One last Ianto- related quote: "And then I came home, and watched the death of Ianto Jones on the rushes. Killed by Smokey the Space Pelican. I cried! Like an idiot! I created that man. It's a bit of a sentimental scene, but we can trim it down in the edit."
On to more lighthearted, DW and otherwise matters. Here we have RTD fanboying Disney:
"Beauty and the Beast was my best experience in a cinema ever. (No, stop!) I went along to a Manchester cinema on a Tuesday afternoon, ages after it was released, and I was the only person in the auditorium. I laughed, I cried, I cheered when all the furniture decides to fight. Plus, it's easily the best Disney film. I've seen it dozens of times. I love it. It's sacrilege to say so, but aht golden period of the late '80s to the 90s produced the best Disney cartoons of the lot."

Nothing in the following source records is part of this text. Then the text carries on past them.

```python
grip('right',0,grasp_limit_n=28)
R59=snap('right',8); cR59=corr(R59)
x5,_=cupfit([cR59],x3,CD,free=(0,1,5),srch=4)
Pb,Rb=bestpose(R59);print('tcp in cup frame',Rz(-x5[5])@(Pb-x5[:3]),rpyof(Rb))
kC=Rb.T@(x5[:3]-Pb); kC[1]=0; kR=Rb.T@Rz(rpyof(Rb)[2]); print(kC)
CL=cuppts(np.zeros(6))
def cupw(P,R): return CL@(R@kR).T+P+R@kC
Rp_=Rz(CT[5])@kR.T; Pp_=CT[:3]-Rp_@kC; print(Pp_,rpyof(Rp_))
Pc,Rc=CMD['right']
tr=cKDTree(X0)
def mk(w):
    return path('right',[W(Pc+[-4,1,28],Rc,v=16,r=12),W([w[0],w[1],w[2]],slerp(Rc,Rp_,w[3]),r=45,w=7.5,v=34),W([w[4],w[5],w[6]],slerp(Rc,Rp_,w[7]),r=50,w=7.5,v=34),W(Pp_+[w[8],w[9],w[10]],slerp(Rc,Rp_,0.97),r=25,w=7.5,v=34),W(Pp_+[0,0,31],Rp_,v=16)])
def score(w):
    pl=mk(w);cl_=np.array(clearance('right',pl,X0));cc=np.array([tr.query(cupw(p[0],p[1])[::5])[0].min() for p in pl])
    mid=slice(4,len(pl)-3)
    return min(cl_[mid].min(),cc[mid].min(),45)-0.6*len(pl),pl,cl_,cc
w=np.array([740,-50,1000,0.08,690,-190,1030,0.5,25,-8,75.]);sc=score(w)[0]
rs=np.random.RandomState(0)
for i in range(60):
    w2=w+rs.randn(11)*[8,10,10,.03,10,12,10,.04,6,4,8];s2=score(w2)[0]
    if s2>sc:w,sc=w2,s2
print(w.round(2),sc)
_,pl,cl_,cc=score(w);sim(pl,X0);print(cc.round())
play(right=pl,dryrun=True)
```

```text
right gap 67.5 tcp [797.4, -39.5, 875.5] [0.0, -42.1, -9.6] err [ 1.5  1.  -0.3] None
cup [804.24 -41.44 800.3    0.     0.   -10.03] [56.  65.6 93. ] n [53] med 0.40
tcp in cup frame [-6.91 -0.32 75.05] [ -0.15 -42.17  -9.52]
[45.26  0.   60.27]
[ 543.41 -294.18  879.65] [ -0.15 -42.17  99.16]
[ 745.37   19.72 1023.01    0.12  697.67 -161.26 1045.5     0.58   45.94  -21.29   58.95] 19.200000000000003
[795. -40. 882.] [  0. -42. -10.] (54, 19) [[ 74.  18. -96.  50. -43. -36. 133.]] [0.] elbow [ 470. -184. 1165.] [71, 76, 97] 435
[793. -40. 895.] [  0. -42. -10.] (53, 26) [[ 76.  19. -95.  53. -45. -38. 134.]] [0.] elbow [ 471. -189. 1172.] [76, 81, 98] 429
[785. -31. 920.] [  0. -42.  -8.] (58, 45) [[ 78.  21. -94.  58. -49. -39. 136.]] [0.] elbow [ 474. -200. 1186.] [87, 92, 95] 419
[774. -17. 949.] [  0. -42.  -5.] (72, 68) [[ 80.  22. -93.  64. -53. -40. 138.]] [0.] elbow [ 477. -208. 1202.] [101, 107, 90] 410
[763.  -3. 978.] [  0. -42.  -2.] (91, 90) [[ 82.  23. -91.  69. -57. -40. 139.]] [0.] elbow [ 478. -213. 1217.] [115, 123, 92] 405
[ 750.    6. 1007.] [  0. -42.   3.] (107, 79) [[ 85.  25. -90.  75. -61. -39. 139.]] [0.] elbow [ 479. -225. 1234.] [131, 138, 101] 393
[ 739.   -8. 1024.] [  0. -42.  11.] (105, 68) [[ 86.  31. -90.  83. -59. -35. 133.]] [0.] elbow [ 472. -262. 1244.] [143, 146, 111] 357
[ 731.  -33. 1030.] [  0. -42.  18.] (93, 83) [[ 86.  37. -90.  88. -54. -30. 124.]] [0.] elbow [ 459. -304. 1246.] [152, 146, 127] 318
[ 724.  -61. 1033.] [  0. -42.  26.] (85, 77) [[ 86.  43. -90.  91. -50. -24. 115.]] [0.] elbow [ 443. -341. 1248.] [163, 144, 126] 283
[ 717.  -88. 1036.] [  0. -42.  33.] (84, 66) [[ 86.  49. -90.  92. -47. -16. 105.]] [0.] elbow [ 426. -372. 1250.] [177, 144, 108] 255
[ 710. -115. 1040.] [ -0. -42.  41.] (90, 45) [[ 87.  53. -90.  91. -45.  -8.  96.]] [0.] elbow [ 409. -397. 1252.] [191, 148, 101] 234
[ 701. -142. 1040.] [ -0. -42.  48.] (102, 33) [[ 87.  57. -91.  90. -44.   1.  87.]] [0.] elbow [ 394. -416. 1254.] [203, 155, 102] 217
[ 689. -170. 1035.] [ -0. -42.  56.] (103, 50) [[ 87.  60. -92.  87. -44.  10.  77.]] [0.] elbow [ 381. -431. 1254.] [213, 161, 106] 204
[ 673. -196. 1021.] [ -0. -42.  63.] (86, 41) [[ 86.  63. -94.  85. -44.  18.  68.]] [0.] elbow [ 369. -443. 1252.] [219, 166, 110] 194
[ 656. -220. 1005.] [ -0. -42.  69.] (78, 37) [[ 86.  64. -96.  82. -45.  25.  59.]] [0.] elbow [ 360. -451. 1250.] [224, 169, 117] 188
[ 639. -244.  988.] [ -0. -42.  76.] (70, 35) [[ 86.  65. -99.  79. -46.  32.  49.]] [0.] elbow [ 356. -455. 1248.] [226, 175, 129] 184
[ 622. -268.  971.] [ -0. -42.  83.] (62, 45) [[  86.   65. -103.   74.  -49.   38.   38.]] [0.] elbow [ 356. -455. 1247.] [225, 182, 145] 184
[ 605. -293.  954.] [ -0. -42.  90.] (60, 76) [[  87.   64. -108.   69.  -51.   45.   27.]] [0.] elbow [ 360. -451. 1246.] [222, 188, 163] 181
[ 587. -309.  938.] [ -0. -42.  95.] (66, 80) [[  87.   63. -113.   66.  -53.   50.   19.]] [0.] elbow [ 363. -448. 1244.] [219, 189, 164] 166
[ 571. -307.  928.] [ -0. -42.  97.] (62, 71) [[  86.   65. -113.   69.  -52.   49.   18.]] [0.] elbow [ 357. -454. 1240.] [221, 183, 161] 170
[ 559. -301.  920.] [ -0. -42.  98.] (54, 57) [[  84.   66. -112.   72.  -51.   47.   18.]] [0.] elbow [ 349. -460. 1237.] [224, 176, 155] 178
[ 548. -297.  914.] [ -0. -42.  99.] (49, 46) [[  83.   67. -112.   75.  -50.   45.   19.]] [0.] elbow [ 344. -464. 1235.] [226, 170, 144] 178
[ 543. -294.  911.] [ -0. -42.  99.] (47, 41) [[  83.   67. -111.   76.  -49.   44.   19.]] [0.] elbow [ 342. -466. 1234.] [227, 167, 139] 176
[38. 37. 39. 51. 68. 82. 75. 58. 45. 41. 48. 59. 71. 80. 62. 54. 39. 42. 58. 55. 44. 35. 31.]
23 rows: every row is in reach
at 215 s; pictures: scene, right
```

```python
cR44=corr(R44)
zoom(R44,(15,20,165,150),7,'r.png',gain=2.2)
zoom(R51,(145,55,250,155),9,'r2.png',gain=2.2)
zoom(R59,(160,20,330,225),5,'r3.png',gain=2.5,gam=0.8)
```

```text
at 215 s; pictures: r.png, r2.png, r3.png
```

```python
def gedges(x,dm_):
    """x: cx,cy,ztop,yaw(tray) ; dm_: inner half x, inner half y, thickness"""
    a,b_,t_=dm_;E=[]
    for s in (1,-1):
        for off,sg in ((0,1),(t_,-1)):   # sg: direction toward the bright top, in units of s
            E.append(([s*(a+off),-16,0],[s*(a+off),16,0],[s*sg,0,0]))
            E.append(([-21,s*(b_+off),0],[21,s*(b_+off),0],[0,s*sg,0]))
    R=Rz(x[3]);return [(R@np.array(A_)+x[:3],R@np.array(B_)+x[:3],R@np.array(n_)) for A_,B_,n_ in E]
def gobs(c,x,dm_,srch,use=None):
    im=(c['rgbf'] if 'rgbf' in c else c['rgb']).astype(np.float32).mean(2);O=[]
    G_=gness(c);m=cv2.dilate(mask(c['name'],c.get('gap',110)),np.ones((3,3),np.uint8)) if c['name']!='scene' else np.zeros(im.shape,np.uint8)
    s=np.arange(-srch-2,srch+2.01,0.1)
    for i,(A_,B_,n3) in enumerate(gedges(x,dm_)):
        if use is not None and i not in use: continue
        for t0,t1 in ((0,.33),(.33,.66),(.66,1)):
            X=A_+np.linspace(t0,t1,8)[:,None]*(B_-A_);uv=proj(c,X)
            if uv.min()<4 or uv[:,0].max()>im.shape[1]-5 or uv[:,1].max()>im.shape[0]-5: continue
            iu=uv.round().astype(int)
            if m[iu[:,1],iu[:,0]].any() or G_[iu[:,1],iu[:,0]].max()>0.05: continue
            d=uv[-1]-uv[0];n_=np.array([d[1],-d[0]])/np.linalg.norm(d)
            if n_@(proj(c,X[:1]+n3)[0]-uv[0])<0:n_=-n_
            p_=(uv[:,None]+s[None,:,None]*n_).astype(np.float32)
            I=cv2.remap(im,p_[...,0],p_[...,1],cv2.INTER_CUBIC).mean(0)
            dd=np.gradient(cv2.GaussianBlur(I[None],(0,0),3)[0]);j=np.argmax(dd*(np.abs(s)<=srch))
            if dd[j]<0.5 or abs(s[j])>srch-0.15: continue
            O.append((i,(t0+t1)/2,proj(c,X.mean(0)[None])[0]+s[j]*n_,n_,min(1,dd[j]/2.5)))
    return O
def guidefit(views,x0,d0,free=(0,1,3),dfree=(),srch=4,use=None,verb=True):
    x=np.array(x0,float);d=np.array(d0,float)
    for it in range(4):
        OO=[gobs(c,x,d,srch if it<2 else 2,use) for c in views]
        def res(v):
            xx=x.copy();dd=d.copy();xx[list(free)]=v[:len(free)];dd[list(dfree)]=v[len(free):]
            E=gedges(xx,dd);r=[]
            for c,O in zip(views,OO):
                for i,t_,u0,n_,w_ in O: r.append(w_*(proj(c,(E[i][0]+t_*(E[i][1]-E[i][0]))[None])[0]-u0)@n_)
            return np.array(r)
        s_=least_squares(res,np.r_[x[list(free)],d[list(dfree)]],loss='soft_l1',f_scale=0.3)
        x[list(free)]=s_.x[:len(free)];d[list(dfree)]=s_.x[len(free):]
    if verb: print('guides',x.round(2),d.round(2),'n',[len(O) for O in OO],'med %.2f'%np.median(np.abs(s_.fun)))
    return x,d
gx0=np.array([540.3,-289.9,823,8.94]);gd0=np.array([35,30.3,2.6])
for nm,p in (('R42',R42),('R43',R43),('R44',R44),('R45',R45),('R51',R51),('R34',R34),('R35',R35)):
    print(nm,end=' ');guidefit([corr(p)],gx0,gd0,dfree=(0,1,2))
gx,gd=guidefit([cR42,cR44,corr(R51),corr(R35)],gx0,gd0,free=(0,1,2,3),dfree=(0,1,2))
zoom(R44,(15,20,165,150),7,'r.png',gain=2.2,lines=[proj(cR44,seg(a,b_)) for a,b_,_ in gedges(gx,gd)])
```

Then there's the moment when he decides Wilf will be the companion for the finale:
"Both Bernard and Wilf have been ticking away in my head ever since I watched those final scenes of Journey's End, with him saluting the TARDIS in farewell. That's why you should watch stuff on transmission- it's inspiring! I thought, isn't it a shame that he never got to look inside the TARDIS? (...) All of a sudden, clear as day, I thought: I cannot let him go. I cannot let it end like that. I can't, I can't, I can't. I MUST write more stuff for him. Wilfred unleashed! We wanted different stort of companions for all these Specials, so what would be better than Gramps? As I said to Julie, bringing back Wilf will mean including a bit more Donna (hooray!), but she's not getting her memory back. No way. That's fixed. That really would spoil past stories. You'd have to glimpse her throughout this new story, just in the background, the Doctor having to avoid her, Wilf filling in the Docto on what's happened to her life."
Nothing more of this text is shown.